Ollie showed Pierce his shield. “Detective Weeks,” he said, “Eighty-eighth Squad. Sorry to interrupt the conference, sir, but I’d rather you told us what you saw and heard.”
“Yes, of course,” Pierce said.
“You were here when Mr. Henderson got shot, is that it?”
“I was standing right alongside him.”
“Did you see the shooter?”
“No, I did not.”
“You told the other detectives the shots came from the wings.”
“That’s what it seemed like, yes.”
“Oh? Have you changed your mind about that?”
“No, no. I still think they came from the wings.”
“But you didn’t see the shooter.”
“No, I did not.”
“Guy fired five, six shots, you didn’t see him.”
“No.”
“How come?”
“I ducked when I heard the first shot.”
“I woulda done the same thing,” Ollie said understandingly. “How about the second shot?”
“Lester was falling. I tried to catch him. I wasn’t looking into the wings.”
“And all the other shots?”
“I was kneeling over Lester. I heard someone running off, but I didn’t see anything. There was a lot of confusion, you know.”
“Were you planning to run for Deputy Mayor?”
“I wasn’t asked to do so. I was only Lester’s aide.”
“What does that mean, anyway?” Ollie asked. “Being an aide?”
“Like his right hand man,” Pierce said.
“Sort of like a secretary?”
“More like an assistant.”
“So you don’t have any political aspirations, is that correct?”
“I didn’t say that.”
“Then you do?”
“I wouldn’t be in politics if I didn’t have political aspirations.”
“Excuse me, Alan,” a voice said.
Ollie turned to see a slight and narrow, precise little man wearing a blue blazer, a red tie, a white shirt, gray slacks, gray socks, and black loafers.
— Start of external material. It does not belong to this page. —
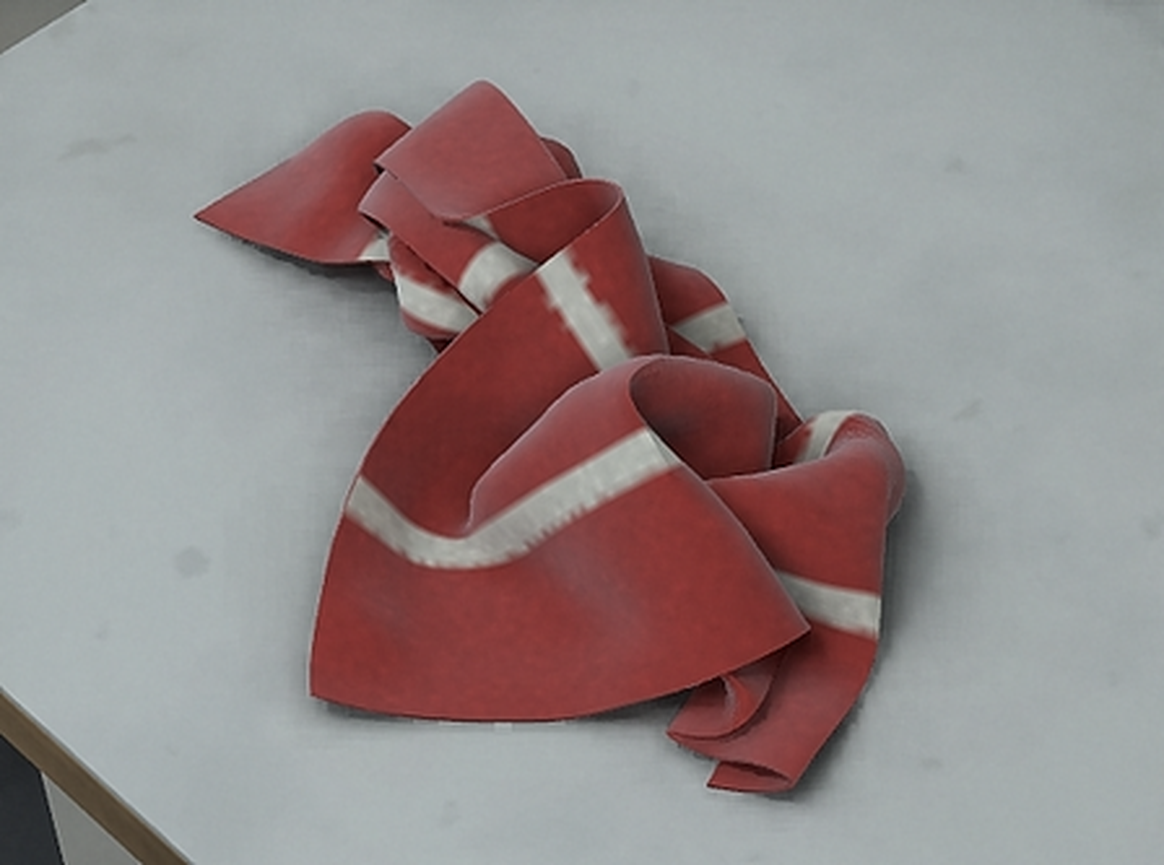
Ever since the terrorist bombing at Clarendon Hall, everybody in this city dressed like an American flag. Ollie figured half of them were faking it.
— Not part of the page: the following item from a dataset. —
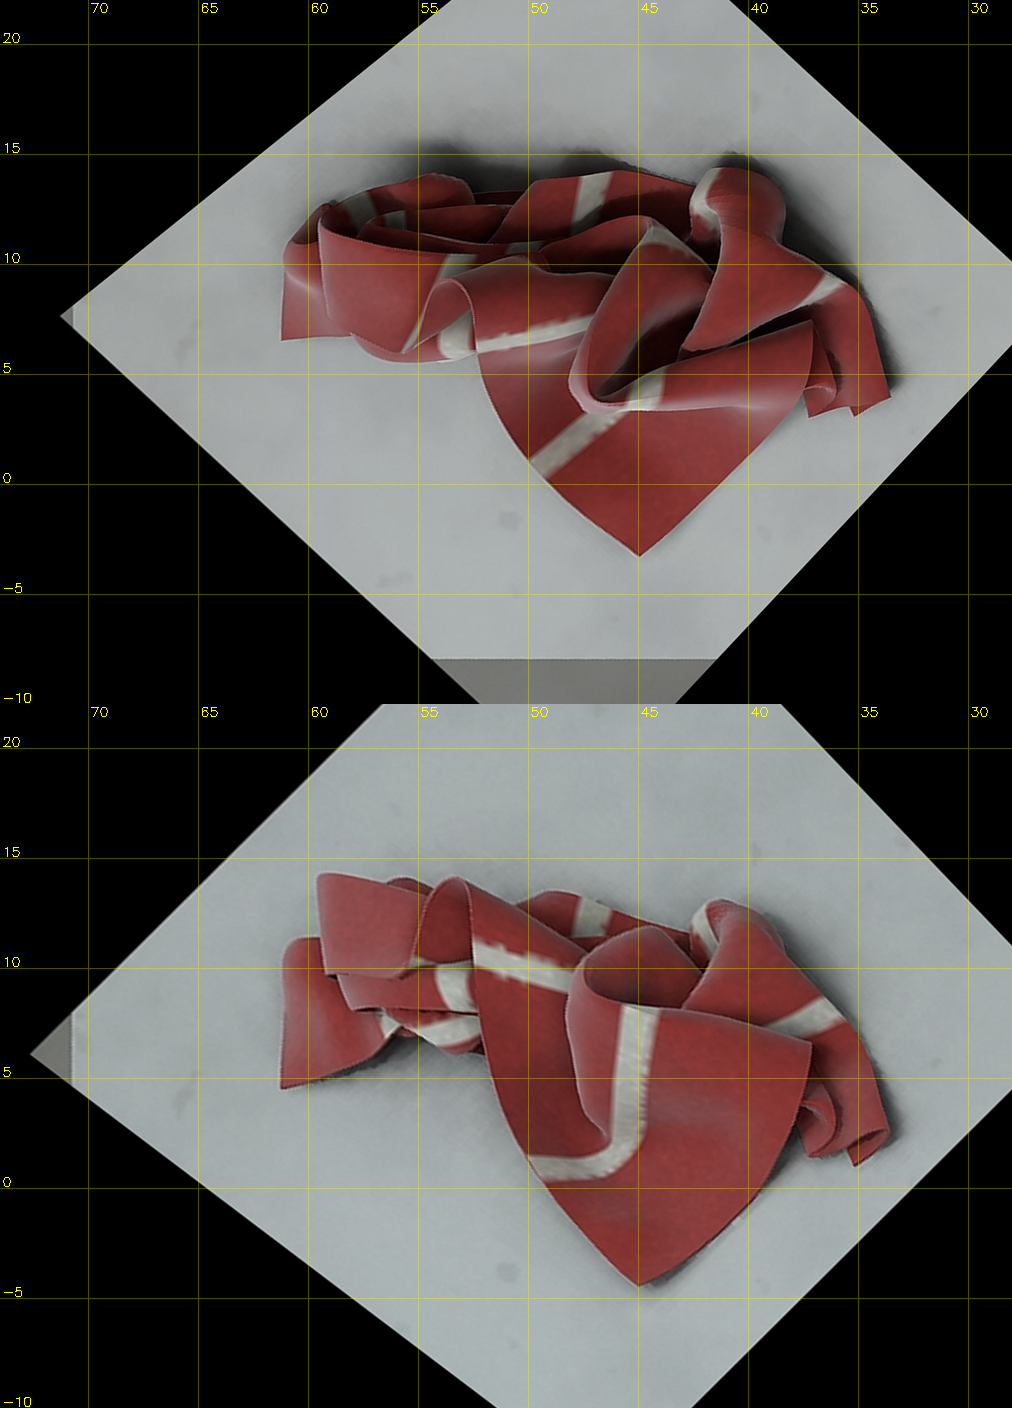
“We’re having a conversation here,” he said.
“I’m sorry, sir, but I wanted to ask…”
“You know this man?” Ollie asked Pierce.
“Yes, he’s our press rep. Josh Coogan.”
“Excuse me, Alan,” Coogan said, “but I was wondering if I should get back to headquarters. I know there’ll be hundreds of calls…”
“No, this is a crime scene,” Ollie said. “Stick around.”
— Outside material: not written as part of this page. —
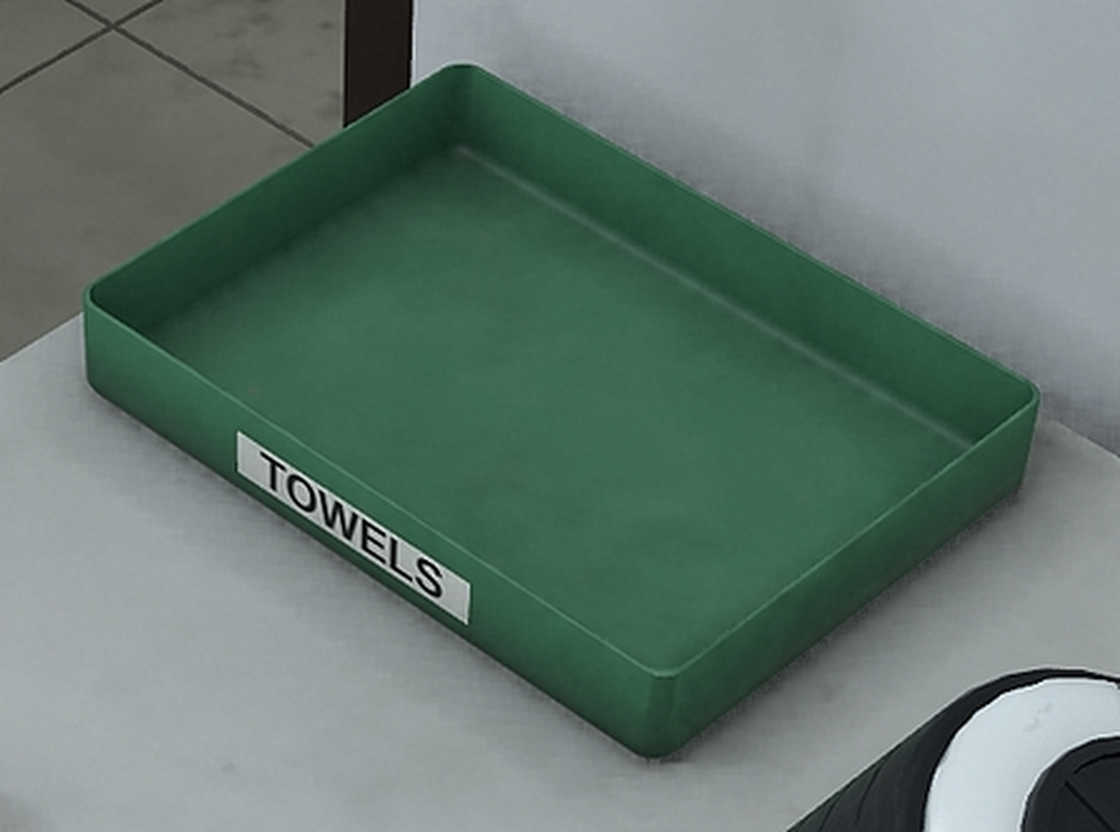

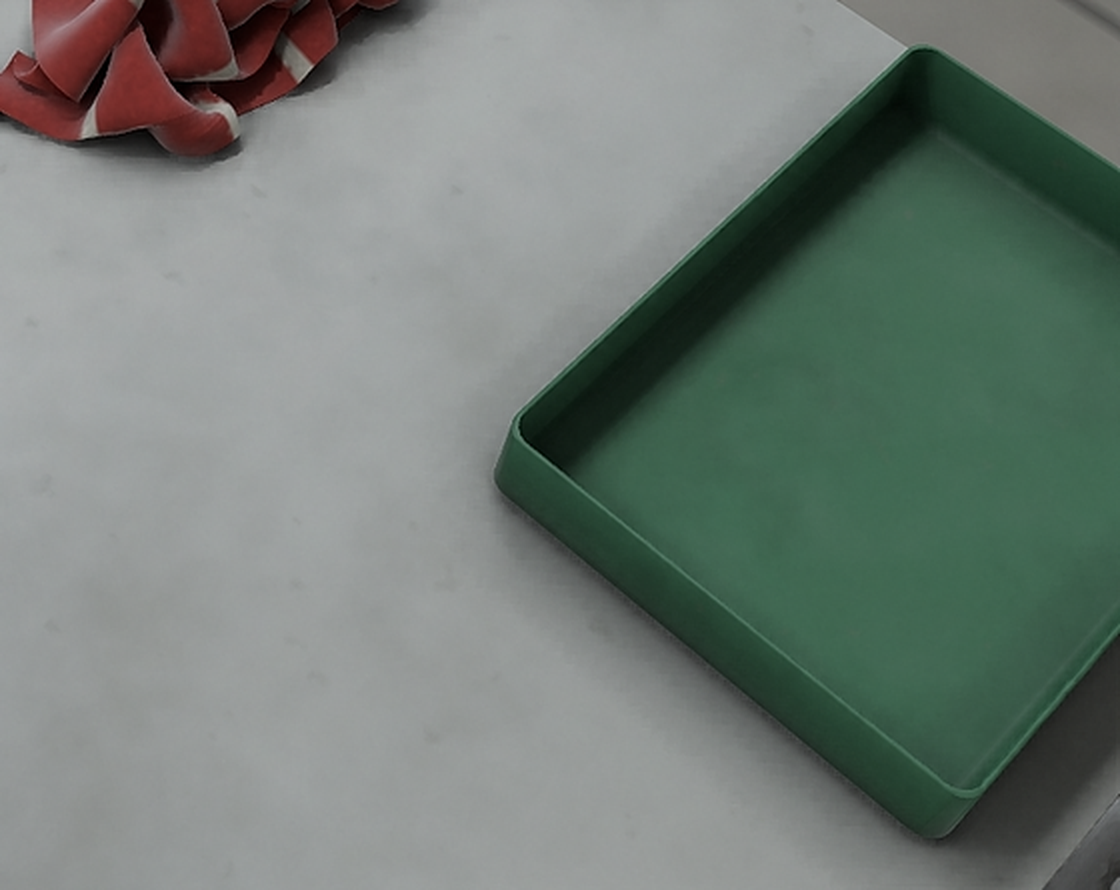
Coogan looked flustered for a moment. He was maybe twenty-four, twenty-five years old, but he suddenly looked like a high school kid who hadn’t done his assignment and had got called on while he was trying to catch a nap. Ollie didn’t have much sympathy for politicians, but all at once this seemed very sad here, two guys who all at once didn’t know what to do with themselves. He almost felt like taking them out for a beer. Instead, he said, “Were you here in the hall when all this happened, Mr. Coogan?”